Our two-year research project with the University of Exeter has optimized our stacked tray design, and opens up new performance upgrade possibilities for our wastewater and stormwater hydrodynamic separation technologies.
Our Product Development team and the University of Exeter have completed a ground-breaking two-year research project to optimize the performance of one of our core wastewater grit removal technologies.
Combining optimization methods and computational fluid dynamics (CFD), the project was able to derive new designs for hydrodynamic solids removal components that would have been difficult or impossible to achieve using traditional engineering methods.
The research was part of a Knowledge Transfer Partnership (KTP), supported by the UK government’s innovation body Innovate UK, which began in July 2019 and ran until September 2021. It builds on years of collaboration between our Product Development team and the University of Exeter in the field of CFD.
The core of the project involved the optimization of stacked trays that remove high levels of suspended solids in wastewater, with the primary objectives being to improve performance and reduce maintenance requirements.
This was a complex, multi-objective, high-dimensional problem, so the team needed to adopt an unconventional approach in order to solve it. To tackle the problem the project team coupled Bayesian optimization techniques and CFD modeling, using a Bayesian optimization toolset originally developed by the world-renowned Machine Learning Group at the University of Exeter. Bayesian optimization was selected as it can be an order of magnitude more efficient than alternative approaches, such as genetic algorithms, on such complex design problems. The Bayesian optimization toolset was then connected to CFD simulations, allowing the team to use computing power to automate the design and evaluation process.

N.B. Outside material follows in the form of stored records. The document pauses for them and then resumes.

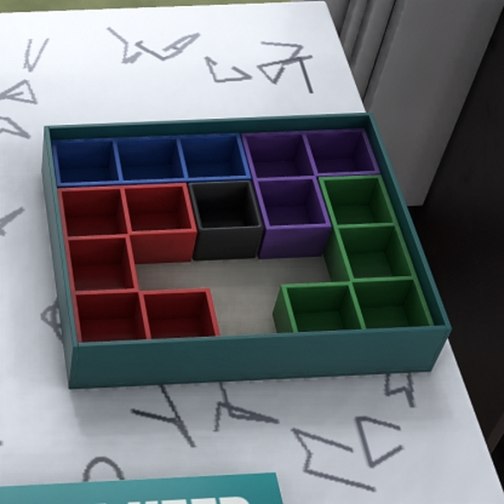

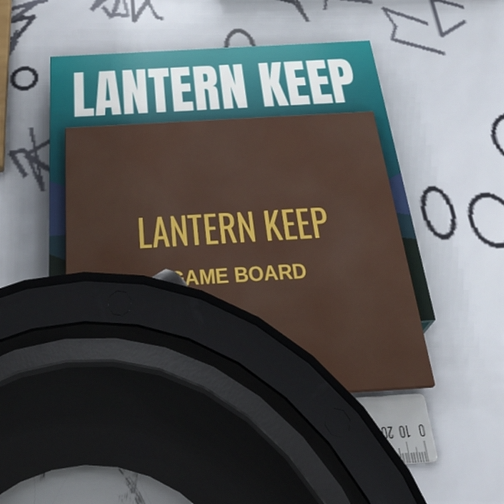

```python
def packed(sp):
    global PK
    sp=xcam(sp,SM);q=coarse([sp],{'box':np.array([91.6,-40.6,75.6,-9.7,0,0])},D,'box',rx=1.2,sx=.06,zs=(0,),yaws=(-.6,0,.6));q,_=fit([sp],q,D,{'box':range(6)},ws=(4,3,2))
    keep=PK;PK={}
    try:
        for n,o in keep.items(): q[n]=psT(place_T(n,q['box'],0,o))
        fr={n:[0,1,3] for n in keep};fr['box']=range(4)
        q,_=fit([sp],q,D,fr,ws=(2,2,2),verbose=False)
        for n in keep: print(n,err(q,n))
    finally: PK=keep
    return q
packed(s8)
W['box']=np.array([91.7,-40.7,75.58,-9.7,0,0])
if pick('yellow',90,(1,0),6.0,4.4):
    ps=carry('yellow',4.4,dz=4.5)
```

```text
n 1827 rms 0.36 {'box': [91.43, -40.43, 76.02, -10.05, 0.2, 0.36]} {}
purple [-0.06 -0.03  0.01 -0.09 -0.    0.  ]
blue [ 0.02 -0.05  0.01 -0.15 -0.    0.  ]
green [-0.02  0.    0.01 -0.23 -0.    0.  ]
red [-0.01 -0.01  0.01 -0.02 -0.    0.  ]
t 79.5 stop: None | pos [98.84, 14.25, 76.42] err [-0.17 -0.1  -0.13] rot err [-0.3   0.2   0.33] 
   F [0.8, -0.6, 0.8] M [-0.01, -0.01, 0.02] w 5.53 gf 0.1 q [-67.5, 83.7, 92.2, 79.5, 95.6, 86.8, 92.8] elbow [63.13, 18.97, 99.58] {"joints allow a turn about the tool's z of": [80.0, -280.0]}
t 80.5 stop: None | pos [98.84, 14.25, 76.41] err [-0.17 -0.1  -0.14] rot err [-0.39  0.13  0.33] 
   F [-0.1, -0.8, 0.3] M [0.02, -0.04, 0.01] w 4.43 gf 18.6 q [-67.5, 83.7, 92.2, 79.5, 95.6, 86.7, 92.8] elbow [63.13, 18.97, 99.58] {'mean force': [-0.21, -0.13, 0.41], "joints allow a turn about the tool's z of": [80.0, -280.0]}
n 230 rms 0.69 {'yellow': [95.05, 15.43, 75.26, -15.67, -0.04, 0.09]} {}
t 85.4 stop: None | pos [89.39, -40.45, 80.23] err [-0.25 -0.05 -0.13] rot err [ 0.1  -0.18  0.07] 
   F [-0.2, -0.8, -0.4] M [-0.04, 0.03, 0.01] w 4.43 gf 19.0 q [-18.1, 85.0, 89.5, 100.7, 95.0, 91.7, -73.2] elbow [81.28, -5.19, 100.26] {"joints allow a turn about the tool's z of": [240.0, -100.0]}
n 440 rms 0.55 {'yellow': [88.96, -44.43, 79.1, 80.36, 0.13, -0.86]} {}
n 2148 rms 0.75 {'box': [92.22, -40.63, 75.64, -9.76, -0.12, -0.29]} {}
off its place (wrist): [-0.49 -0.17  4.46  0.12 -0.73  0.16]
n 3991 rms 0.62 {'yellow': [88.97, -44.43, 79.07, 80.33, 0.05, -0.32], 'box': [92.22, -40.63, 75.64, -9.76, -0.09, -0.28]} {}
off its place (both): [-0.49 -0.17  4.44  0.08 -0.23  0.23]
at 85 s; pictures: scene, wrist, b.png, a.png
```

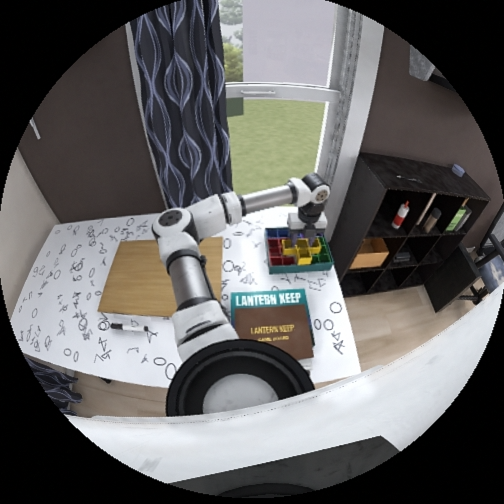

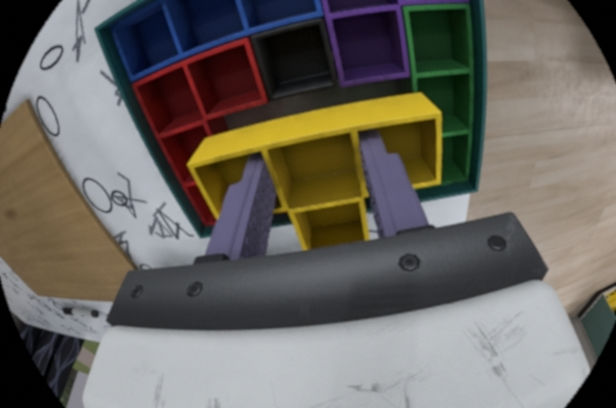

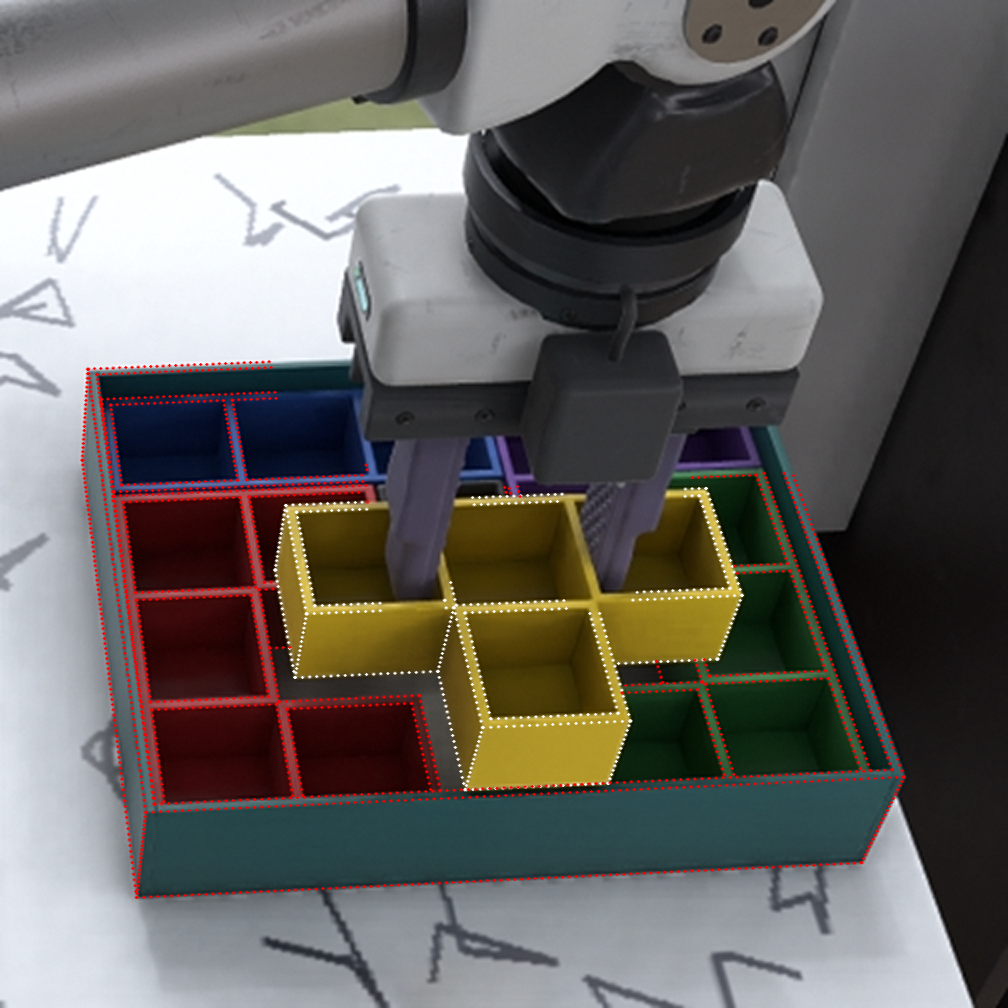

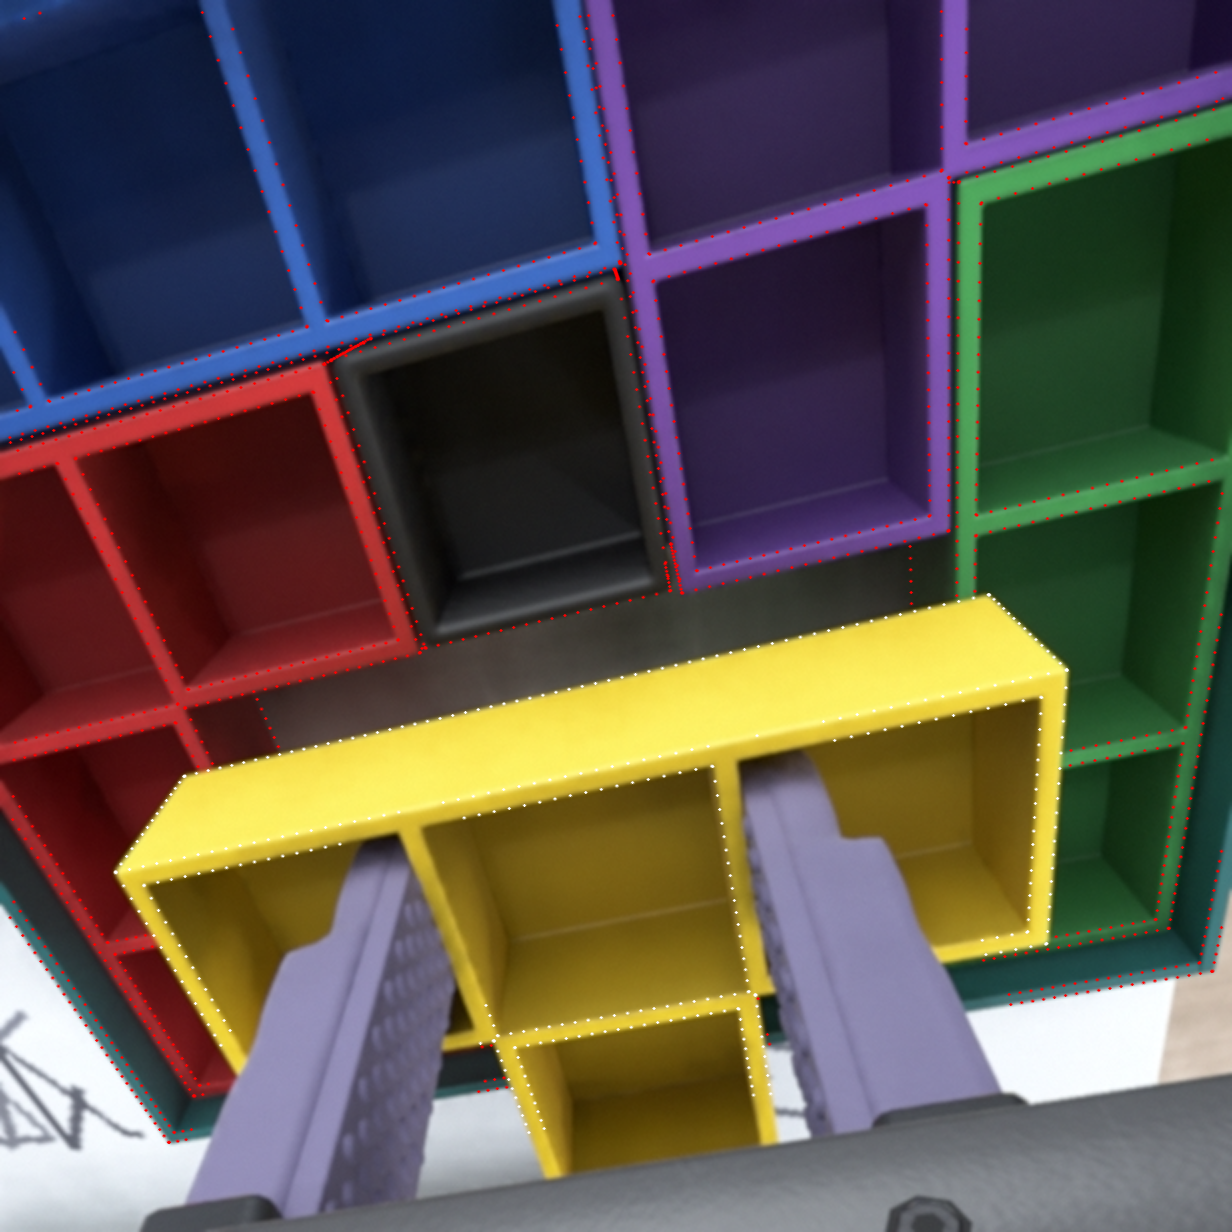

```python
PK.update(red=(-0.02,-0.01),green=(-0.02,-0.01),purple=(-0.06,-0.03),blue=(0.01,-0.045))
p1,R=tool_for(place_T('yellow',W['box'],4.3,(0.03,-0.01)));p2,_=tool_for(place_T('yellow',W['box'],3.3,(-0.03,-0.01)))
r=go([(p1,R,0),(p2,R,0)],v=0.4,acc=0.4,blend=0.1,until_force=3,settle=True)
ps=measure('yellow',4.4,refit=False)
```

The team ran the CFD simulations using supercomputers in Exeter and Bristol, with each optimization run modeling some 300 designs at a time. This would have been impossible to achieve using other optimization techniques. The team was one of the first in the world to use these techniques on new GW4 Isambard supercomputing architectures. The team subsequently corroborated simulation results through physical testing of prototypes in our hydraulics laboratory in Clevedon, UK.
The outcome of the project was a new stacked tray design that improves grit removal performance and enables the production of more compact systems that can handle higher wastewater flows and requires less maintenance—an excellent example of combining academic research with commercial incentives to address real-world challenges.
Although the project was focused on improving technologies that will be applied to future iterations of the HeadCell® system, the findings are fundamental to our core technologies, and will be applicable to other products that rely on the same hydrodynamic principles such as Downstream Defender® and First Defense®.
In addition, not only did the project apply methods for complex design optimization already developed by the University of Exeter, but it also drove new developments in multi-objective optimization and constraint handling, resulting in new advances in expertise and understanding. Following completion of the project, Innovate UK assessed the KTP and awarded it a Grade A, or “Outstanding”.
“We have a long history of investing in new science and new technologies to help our customers, and this project continues that tradition,” said Dan Jarman, Hydro International’s Group Technical Manager. “This is the first time that Bayesian optimization and CFD techniques have been applied in the water sector, which represents a significant step forward in product design excellence. In a sector that has been unfairly criticized for being slow to adopt new technologies and techniques, we’ve shown that there are teams out there willing to push boundaries in order to benefit utilities, consumers and the environment.”
We'd like to give special thanks to Prof Jonathan Fieldsend and Prof Gavin Tabor for their invaluable work on this project.